Couldn’t disagree with this more. Making the playoff > not making the playoffs for any number of reasons for the program from top to bottom. Confidence, attitude, swagger, recruiting, you name it. Much better to be that team that makes the playoff seeking the next level than the one that blew it early in the season and never got the chance to build on it.
Notre Dame needs to measure themselves against the elites in the college football world, even if they don’t always measure up. And ideally take lessons and learn how to win and be better next year. Not choke away a winnable regular season game and not even get the opportunity to get on the big stage.
I don’t see today as a setback either. A painful loss, sure. But why can’t Long, Lea and Book – chiefly among others- learn from this and be better next season?
We’d all rather be victorious than humbled, but in getting tested there’s at least the path forward to try and do better that would remain unknown if you never even made it this far.
Just back from Mass in my town where nobody but me even knows about ND football (or any American football) and so I just swallowed my agony and got on my favorite web site. Hooks, bless your heart, this is a very good formulation. I hope our guys can do this and learn.
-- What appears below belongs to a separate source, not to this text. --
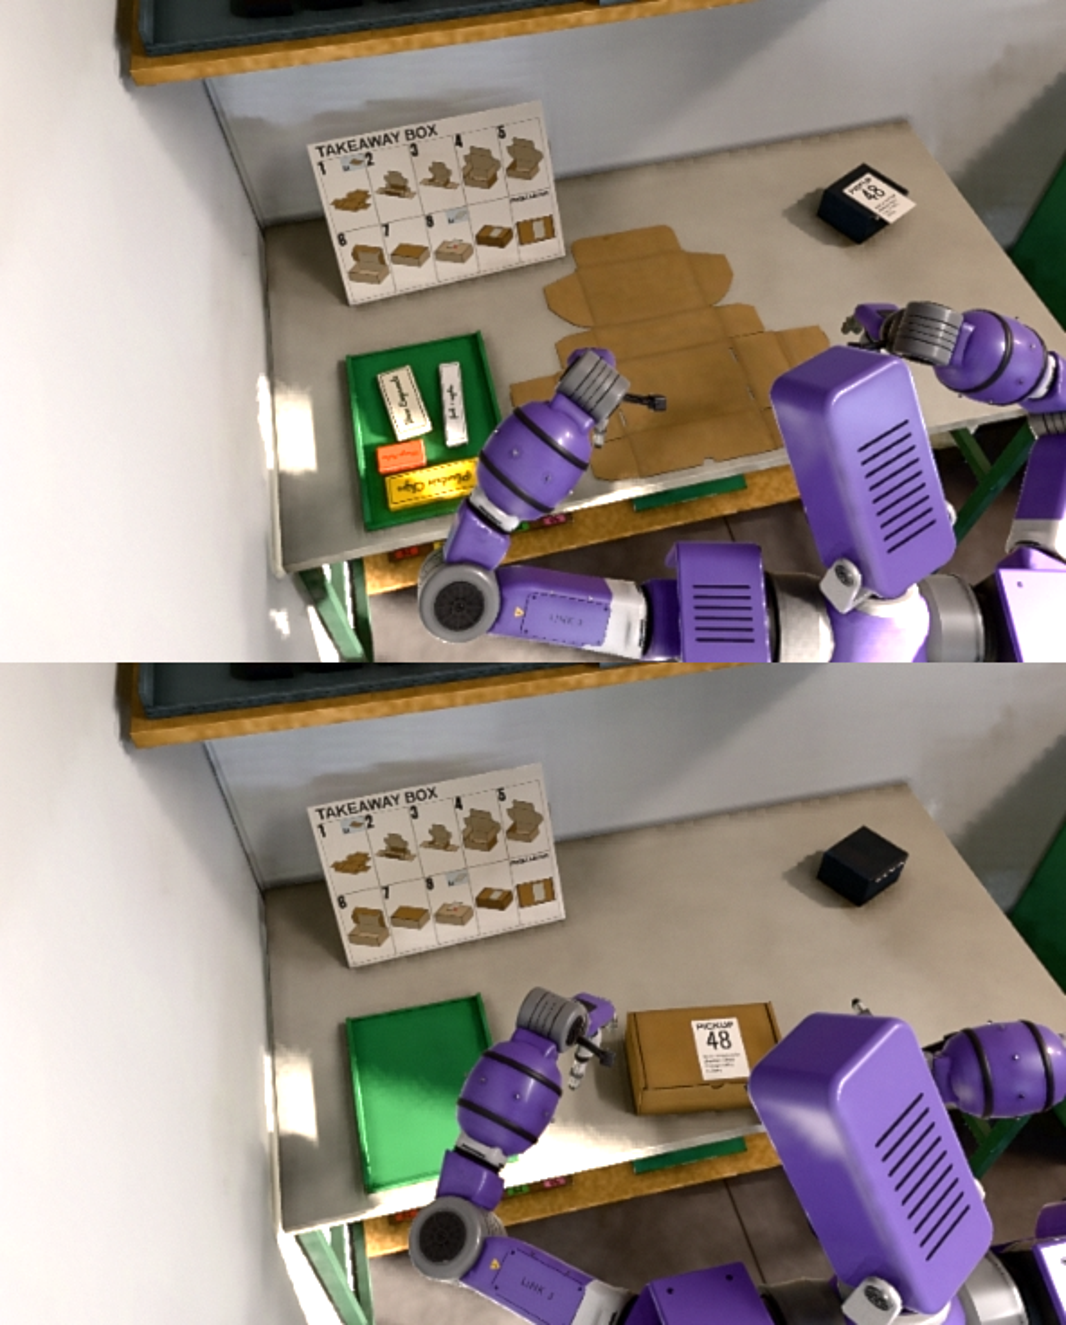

I agree Hooks. This was a great season. This game sucked but I can’t see going undefeated and getting to the playoffs as bad for ND. I would have lived to see them do better, but this is how ND moves up and gets better.
As far as BK goes, I just don’t know. Let’s see if he still has the fire to improve. If he does, he might get us there again.
UGA losing yesterday basically renders the concerns underlying #2 mostly moot. That was a sneaky big game for ND – I didn’t even really think it was a possibility!
However, we know that a certain section of the CFB media/rabble will conveniently ignore that, claiming “well, UGA just didn’t care because it wasn’t the playoff and didn’t mean anything.”
Three losses. Go away.
tOSU won their bowl game, but they seem less chirpy, given they lost by a bajillion to Purdue.
Oof, this was rough. I’m struggling to keep a modicum of perspective.
I may be way off base, but I don’t even feel like this was a no-show. The defense came to play. The offense showed intermittent signs of life. Even at half way through the third quarter I didn’t think it was over yet.
But good god, this was brutal once I finally accepted it.
12-1 is objectively great, but this still feels like the typical ND limbo/purgatory.
Is Notre Dame just Oklahoma State at this point?
I do think we’ll have to win a big bowl game to erase the stink. Paradoxically, however, our loss to Georgia in 2017 have us credibility. So I think if the program wins and even plays tight with good teams, this will work itself out in two years.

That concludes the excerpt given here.